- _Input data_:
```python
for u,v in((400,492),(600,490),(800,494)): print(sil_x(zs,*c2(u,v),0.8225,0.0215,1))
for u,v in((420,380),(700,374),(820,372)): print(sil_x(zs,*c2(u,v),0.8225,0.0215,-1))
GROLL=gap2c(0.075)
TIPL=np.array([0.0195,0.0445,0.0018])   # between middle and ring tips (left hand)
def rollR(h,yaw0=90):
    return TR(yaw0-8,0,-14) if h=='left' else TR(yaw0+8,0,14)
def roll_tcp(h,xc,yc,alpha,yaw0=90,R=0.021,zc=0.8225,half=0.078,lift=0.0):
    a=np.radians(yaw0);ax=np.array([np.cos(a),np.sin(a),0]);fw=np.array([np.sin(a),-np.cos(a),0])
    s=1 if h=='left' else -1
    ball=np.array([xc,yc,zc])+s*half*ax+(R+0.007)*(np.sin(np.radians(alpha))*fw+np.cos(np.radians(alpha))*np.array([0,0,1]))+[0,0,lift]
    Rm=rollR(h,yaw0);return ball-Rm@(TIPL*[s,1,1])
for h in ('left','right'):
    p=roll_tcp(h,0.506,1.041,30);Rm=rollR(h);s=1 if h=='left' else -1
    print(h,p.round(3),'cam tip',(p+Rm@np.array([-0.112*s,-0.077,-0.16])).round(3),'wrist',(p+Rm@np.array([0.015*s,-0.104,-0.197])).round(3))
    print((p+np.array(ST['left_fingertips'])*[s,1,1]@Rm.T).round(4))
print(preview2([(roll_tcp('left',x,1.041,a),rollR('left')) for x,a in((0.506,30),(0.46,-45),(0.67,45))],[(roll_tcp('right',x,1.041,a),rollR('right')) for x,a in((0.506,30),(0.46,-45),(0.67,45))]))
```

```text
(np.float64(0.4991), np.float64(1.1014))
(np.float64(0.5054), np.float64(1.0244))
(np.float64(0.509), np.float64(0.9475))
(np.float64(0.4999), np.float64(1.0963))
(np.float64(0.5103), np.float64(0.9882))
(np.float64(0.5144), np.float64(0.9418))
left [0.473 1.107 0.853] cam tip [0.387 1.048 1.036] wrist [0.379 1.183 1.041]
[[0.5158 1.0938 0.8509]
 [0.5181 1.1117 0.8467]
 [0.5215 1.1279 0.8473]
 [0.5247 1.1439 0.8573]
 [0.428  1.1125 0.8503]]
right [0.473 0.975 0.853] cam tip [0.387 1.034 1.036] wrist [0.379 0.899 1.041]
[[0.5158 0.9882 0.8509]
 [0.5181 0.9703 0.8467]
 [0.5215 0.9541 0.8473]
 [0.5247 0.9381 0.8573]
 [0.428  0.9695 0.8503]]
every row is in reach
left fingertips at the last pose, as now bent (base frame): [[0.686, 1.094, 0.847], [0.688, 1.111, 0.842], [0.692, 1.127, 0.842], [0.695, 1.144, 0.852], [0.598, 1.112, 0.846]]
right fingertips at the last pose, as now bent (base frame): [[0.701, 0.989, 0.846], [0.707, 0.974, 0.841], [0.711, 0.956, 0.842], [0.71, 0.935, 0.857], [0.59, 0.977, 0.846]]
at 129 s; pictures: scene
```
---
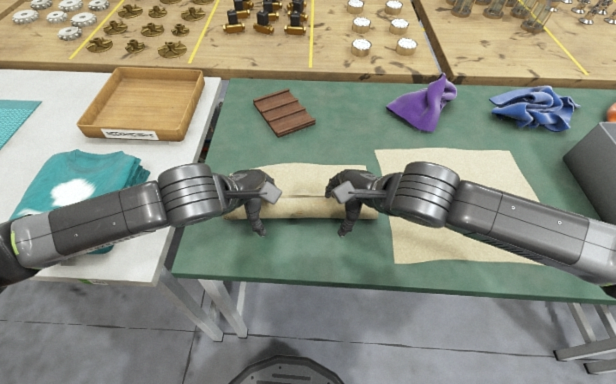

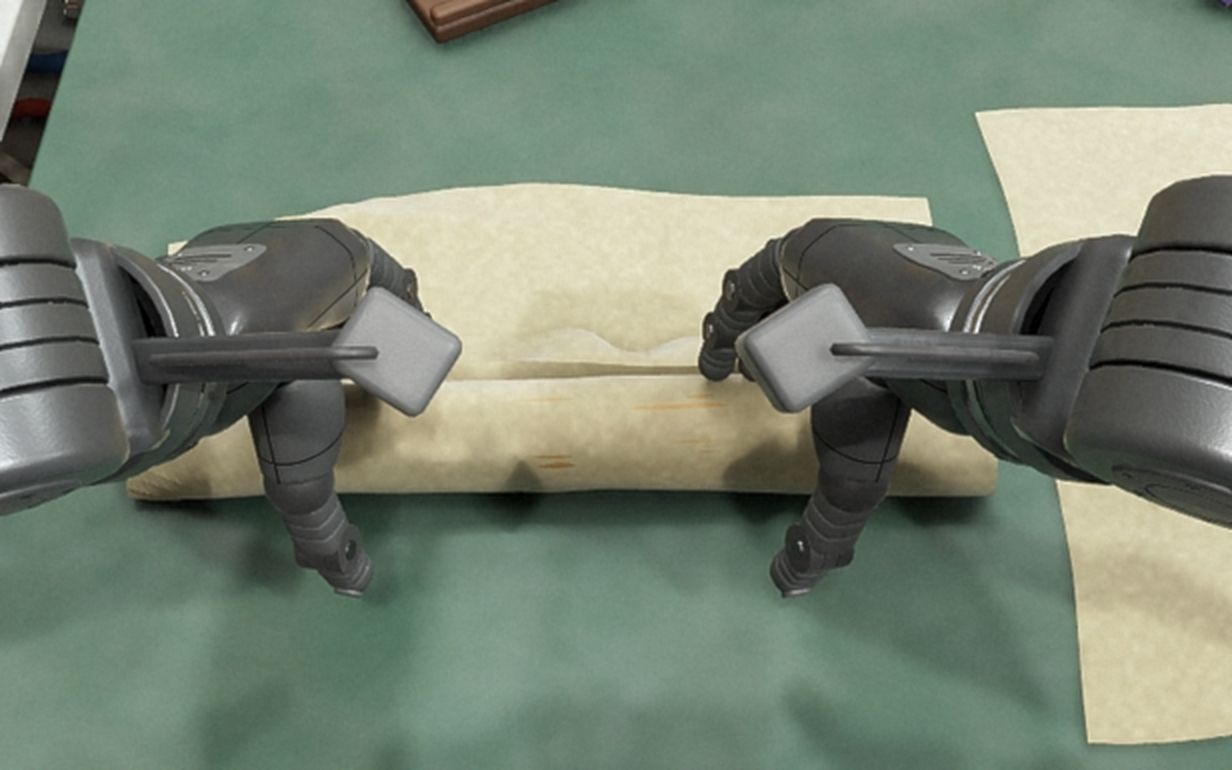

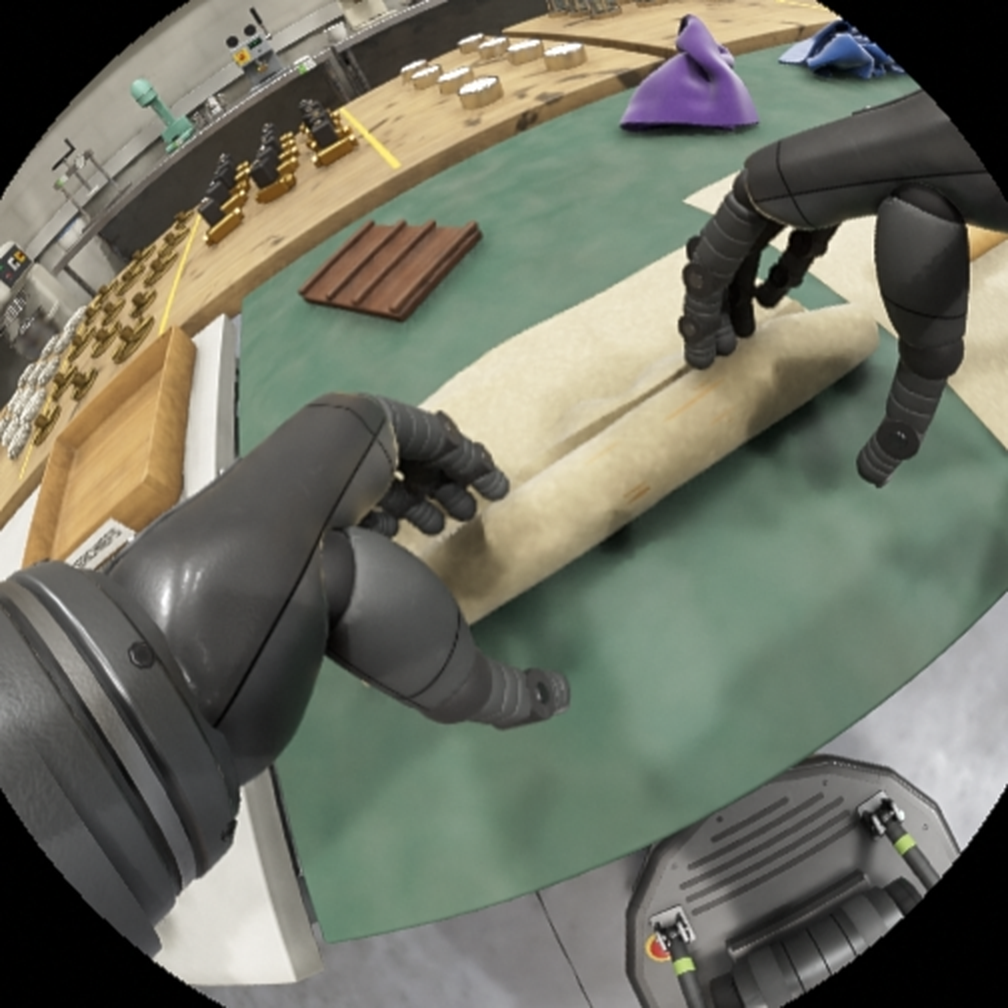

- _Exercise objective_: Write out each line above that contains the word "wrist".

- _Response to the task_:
    print(h,p.round(3),'cam tip',(p+Rm@np.array([-0.112*s,-0.077,-0.16])).round(3),'wrist',(p+Rm@np.array([0.015*s,-0.104,-0.197])).round(3))
left [0.473 1.107 0.853] cam tip [0.387 1.048 1.036] wrist [0.379 1.183 1.041]
right [0.473 0.975 0.853] cam tip [0.387 1.034 1.036] wrist [0.379 0.899 1.041]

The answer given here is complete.